Being praised for his talent and hunger in scoring goals, Chuck ruined his career after returning from Switzerland due to personal affairs.

==Club career==
In 2009, Chuck signed for Rangers when he was 15. During the 2013–14 season, he scored 7 goals to win the 2013-14 Best Youth Player award.

On 12 January 2016, Chuck scored his first goal of the 2015–16 Hong Kong Premier League campaign in a 2:0 win over Kitchee,

During the 2016–17 season, Chuck led R&F in scoring with seven goals. Despite this, he was not retained at the conclusion of the season.

On 27 June 2017, Chuck signed with Rangers. On 13 December 2017, Chuck was called up in the preliminary Hong Kong squad for the Guangdong-Hong Kong Cup in 2018. He received trial with China League One club Dalian Transcendence in January 2018. On 17 February 2018, it was announced that Chuck had terminated his contract with Rangers following much speculation about a move to the mainland China.

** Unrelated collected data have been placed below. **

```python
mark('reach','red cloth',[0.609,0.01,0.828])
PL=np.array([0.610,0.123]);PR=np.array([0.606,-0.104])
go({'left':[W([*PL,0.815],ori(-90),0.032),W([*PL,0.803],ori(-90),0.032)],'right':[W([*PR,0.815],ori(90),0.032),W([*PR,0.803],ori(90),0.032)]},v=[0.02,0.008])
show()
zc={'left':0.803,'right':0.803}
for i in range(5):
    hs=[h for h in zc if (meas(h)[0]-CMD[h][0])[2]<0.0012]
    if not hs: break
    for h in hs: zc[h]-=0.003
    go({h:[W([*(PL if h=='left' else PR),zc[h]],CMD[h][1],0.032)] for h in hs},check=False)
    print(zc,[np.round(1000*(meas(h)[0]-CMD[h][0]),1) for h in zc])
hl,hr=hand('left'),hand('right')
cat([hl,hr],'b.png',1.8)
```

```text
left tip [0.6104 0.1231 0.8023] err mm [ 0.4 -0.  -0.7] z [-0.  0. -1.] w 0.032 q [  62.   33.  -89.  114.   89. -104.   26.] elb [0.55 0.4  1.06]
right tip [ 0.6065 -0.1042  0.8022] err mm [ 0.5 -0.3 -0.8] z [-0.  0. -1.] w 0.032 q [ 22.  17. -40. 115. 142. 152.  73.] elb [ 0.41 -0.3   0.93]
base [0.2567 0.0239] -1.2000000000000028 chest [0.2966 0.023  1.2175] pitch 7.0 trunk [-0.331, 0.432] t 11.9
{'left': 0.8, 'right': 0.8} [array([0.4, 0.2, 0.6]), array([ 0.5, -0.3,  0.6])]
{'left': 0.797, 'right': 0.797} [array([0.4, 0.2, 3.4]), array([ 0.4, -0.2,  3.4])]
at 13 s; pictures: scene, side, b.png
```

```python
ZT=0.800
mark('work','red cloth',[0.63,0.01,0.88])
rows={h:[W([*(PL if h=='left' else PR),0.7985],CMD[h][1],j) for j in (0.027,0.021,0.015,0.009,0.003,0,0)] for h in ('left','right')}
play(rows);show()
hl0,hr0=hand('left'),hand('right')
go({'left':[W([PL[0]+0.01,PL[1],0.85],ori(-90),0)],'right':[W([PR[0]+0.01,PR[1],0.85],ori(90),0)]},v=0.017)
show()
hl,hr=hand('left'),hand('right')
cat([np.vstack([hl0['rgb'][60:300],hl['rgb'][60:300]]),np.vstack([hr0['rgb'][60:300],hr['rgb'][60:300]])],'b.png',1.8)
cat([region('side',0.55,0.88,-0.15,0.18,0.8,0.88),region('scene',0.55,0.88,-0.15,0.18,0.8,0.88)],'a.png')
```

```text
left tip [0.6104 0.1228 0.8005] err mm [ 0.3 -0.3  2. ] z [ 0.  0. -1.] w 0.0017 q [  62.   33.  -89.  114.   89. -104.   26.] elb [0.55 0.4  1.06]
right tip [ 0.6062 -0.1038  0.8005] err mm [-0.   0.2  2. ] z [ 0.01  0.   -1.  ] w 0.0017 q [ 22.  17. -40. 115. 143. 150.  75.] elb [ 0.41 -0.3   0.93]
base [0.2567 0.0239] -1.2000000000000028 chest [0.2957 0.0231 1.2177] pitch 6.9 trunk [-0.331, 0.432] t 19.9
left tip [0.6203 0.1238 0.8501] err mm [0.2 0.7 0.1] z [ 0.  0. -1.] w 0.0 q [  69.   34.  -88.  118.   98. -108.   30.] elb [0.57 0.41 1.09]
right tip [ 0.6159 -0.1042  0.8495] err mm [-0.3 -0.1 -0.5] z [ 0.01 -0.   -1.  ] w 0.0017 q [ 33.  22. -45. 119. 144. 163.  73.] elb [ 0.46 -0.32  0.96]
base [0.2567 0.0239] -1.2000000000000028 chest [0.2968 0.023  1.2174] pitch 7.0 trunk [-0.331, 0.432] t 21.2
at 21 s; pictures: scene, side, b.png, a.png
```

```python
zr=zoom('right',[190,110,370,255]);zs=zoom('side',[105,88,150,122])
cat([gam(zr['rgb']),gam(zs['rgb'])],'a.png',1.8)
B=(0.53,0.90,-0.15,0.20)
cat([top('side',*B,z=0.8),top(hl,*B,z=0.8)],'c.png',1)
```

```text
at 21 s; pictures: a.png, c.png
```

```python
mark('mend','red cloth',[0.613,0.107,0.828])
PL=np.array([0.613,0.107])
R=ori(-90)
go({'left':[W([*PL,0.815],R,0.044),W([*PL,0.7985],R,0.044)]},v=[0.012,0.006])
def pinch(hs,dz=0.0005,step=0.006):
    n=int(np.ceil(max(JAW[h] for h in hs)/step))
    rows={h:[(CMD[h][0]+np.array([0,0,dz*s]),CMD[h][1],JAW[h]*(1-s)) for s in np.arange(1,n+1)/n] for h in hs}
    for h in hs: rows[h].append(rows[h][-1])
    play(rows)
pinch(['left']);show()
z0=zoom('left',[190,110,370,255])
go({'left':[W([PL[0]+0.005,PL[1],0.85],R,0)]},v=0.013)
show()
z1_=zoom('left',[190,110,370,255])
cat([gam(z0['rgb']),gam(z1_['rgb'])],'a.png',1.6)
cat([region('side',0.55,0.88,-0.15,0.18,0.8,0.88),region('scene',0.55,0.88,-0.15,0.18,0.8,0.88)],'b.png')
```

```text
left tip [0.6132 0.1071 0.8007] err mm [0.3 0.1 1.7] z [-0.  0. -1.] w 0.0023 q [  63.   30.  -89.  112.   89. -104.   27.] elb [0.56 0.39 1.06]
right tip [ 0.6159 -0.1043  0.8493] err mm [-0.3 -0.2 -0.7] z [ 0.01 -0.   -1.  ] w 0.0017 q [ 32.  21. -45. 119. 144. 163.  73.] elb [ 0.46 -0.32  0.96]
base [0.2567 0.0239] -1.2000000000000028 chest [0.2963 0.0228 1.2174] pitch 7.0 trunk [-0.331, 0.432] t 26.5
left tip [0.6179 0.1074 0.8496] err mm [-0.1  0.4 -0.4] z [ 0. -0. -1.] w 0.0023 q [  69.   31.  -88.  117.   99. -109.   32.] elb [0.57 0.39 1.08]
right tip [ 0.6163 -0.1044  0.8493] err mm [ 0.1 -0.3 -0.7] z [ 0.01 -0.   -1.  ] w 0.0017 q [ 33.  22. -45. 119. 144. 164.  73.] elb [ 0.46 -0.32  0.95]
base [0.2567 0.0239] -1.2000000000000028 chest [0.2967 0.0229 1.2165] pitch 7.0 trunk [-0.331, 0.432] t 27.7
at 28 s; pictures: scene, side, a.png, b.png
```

In March 2018, Chuck joined Swiss Challenge League club Chiasso. He left the club again at the end of 2018.

On 28 February 2019, Chuck signed a three-month contract with HKPL club Yuen Long. However, his registration was cancelled by the club in April due to personal issues.

==International career==
On 6 June 2016, Chuck made his international debut for Hong Kong in a 2016 AYA Bank Cup match against Myanmar.

==Personal life==
On 1 July 2019, Chuck was arrested by the Hong Kong Police on charges of tax evasion.

On 18 February 2021, Chuck was arrested again, this time on suspicion of illegal debt collection. The police have alleged that both he and his girlfriend have been involved in at least 16 debt collection activities between January and February 2021. The pair was reportedly arrested while splashing red paint outside a flat at Wah Fu Estate.

On 17 June 2021, the Kwun Tong Magistrates' Courts sentenced Chuck to 12 months probation after he pled agreed to guilty to criminal damage.